The Pledge is directed by Sean Penn and adapted to screenplay by Jerzy Kromolowski and Mary Olson-Kromolowski from Friedrich Dürrenmatt's novel, "The Promise". It stars Jack Nicholson, Robin Wright Penn, Aaron Eckhart, Sam Shepard, Patricia Clarkson, Helen Mirren, Tom Noonan, Benicio Del Toro, Mickey Rourke, Dale Dickey, Vanessa Redgrave and Harry Dean Stanton. Music is by Klaus Badelt and Hans Zimmer, and cinematography by Chris Menges.

Police chief Jerry Black (Nicholson) is literally on his last day before retitement. But during his leaving party news filters through that a young girl has been brutally murdered. Talking his chiefs into letting him tag along to the crime scene, Black ends up breaking the dredful news to the girl's parents. There he pledges to the mother that he will find her daughter's killer.

Dürrenmatt's source material has been mined a few times for other filmic ventures, where the best of the other bunch is "Es geschah am hellichten Tag" ("It Happened in Broad Daylight"). It is here, though, in Sean Penn's hands, that we get the version that got two thumbs up from the author, mostly because of the ending staying true to his work.

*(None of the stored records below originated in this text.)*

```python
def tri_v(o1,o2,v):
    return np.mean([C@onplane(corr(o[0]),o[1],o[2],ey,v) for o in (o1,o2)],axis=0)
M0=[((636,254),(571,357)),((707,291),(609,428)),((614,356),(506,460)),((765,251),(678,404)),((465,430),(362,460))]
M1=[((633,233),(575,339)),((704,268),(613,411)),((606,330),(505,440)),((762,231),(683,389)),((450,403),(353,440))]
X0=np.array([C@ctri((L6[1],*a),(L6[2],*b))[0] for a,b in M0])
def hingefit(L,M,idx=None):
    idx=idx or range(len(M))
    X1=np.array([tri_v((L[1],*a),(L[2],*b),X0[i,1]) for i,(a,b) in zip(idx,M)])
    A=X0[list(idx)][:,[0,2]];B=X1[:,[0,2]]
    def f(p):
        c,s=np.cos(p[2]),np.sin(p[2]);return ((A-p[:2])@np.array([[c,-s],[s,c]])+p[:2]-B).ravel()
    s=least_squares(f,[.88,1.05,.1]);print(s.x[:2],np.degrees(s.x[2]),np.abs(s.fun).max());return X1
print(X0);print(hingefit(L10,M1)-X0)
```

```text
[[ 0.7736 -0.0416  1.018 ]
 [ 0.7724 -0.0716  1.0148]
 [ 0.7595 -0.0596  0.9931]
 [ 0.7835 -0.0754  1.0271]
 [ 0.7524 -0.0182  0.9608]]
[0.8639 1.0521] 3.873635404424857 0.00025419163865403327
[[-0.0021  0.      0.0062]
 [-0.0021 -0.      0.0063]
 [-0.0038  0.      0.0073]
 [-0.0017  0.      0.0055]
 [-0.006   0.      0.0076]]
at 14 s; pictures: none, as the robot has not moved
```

It should be noted from the off that this is not police procedural detective piece. This is a slow burn, moody and edgy picture, the kind that Penn excells at as an actor. Thankfully, in spite of it losing money at the box office, it shows Penn the perfect director for such material.

It obviously isn't a film for everyone, more so if not prepared for it being a picture about one man's tumbling emotional descent. As Jerry Black searches for the perpretrator of heinious crimes, he also is faced with a moral judgement call and a major affair of the heart.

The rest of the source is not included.